Já as lesões pré-cancerosas, abaixo dos 30 anos, apontadas por ela, podem sem encontradas já nas meninas entre os 16 e 17 anos. “Apresentando essa condição, tem um prognóstico muito bom, pois o fator idade apresenta uma resposta imune eficiente à presença do vírus, onde é capaz de deletá-lo com um tratamento mais agressivo”, informou.
A ginecologista ainda explicou que o HPV é tido como o principal agente etiológico da doença do trato genital inferior ginecológico, como a vagina, colo, vulva e canal anal, que promove alterações do epitélio, lesões pré-cancerosas que desorganiza a estrutura epitelial, até levar ao câncer.
No Nordeste, a Paraíba é o um dos estados junto com Pernambuco que tem maior incidência de lesões de cancerosas e pre-cancerosas de colo uterino induzidas por HPV. “As regiões mais prevalentes e incidentes são o Norte e Nordeste e merecem maior atenção das instituições públicas para que se voltem às campanhas e incentivos à população a fim de fazer os exames de rastreio”, conclamou.
Diagnóstico – Segundo Wanúzia, os exames: Papanicolau, colpocitologia e anatomia patológica são considerados o padrão ouro na identificação e diagnóstico da doença.

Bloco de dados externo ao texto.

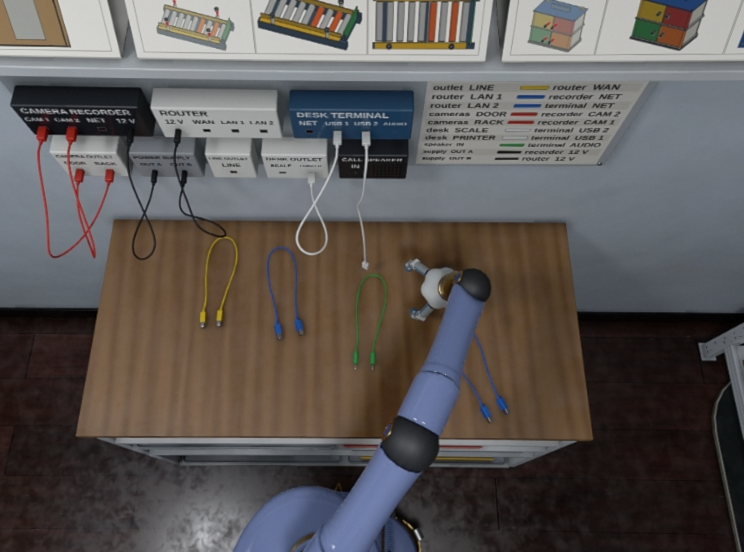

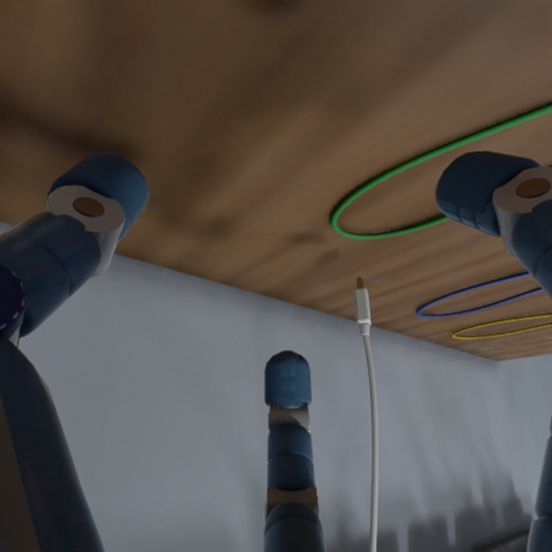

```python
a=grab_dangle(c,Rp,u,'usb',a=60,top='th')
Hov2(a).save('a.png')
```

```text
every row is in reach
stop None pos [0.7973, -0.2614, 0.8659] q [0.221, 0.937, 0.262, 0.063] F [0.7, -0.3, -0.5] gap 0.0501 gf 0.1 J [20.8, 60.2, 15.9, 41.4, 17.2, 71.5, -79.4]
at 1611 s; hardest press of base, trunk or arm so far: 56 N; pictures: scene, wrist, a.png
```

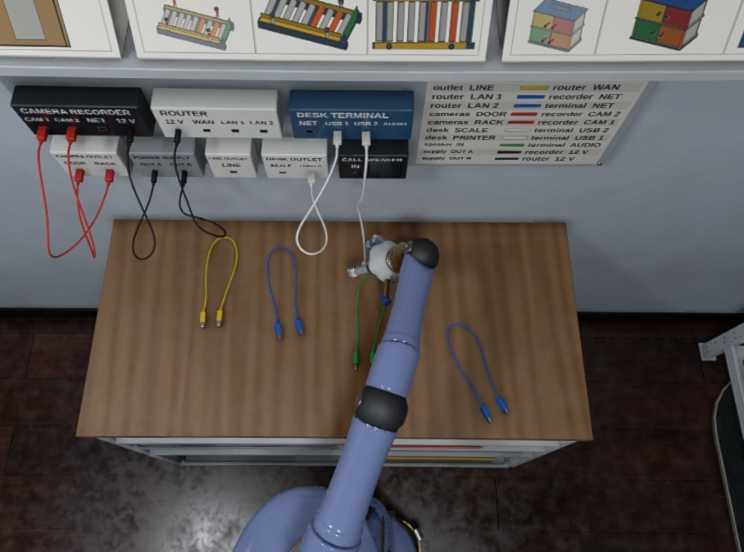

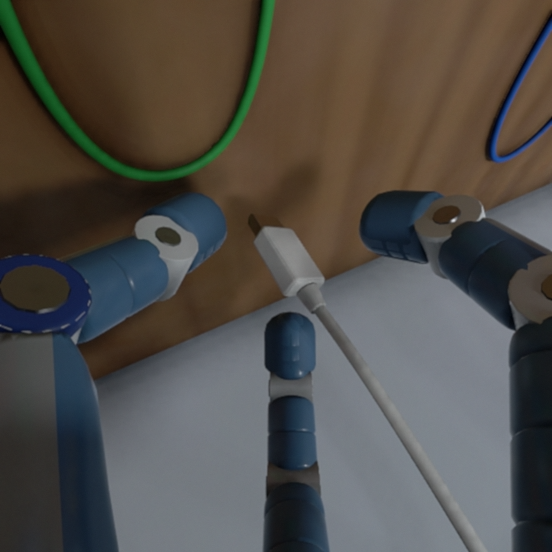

Ela explicou que após a confirmação e tratamento da doença, as pacientes são acompanhadas por uma período de dois anos. “Na fase do acompanhamento são realizados exames como citologia e colpocitologia, e caso não apresentem nenhuma alteração epitelial no trato genital, a gente entende que ela tenha deletado a carga viral pelo sistema imune ou por procedimentos que reduziram a carga viral, daí já pode ter alta, embora o rastreamento da doença segue sendo feito até os 64 anos”, lembrou.

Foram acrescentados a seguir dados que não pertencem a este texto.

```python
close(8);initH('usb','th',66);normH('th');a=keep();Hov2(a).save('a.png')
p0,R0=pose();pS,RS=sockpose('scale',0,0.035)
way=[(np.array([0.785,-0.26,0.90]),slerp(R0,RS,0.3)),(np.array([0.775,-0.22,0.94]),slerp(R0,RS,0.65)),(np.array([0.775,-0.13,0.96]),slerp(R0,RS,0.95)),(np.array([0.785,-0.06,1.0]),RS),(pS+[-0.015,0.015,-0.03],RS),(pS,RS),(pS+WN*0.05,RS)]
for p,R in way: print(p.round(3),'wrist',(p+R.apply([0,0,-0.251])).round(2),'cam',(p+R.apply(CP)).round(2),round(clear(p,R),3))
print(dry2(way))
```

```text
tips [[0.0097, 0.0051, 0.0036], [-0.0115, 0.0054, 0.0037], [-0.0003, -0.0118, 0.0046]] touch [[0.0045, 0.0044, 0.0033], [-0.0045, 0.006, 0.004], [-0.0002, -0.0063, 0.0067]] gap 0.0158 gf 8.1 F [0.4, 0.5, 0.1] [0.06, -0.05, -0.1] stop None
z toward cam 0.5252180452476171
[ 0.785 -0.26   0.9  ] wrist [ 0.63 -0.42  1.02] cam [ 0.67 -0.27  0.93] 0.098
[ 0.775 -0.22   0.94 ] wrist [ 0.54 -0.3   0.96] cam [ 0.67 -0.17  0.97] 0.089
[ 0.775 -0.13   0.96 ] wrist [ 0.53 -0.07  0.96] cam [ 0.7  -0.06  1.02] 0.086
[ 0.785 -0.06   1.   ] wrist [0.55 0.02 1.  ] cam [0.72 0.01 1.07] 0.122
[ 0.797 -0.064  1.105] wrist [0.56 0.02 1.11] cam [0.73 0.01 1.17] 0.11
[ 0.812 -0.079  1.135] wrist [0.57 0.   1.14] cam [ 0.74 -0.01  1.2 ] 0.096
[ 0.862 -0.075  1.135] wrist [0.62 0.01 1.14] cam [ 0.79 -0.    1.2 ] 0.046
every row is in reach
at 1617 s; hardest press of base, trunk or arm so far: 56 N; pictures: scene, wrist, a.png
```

Segundo o Instituto Nacional do Câncer, no Brasil, excluídos os tumores de de câncer de pele não melanoma, o câncer do colo do útero é o terceiro tipo de câncer mais incidente entre mulheres. Na análise regional, o câncer do colo do útero é o primeiro mais incidente na região Norte (26,24 para cada 100 mil mulheres) e o segundo nas regiões Nordeste (16,10 para cada 100 mil).
O INCA estima que para cada ano do triênio 2020/2022, sejam diagnosticados 16.590 casos de câncer de colo do útero no Brasil, com uma risco estimado de 15,43 casos a cada 100 mil mulheres, ocupando a terceira posição.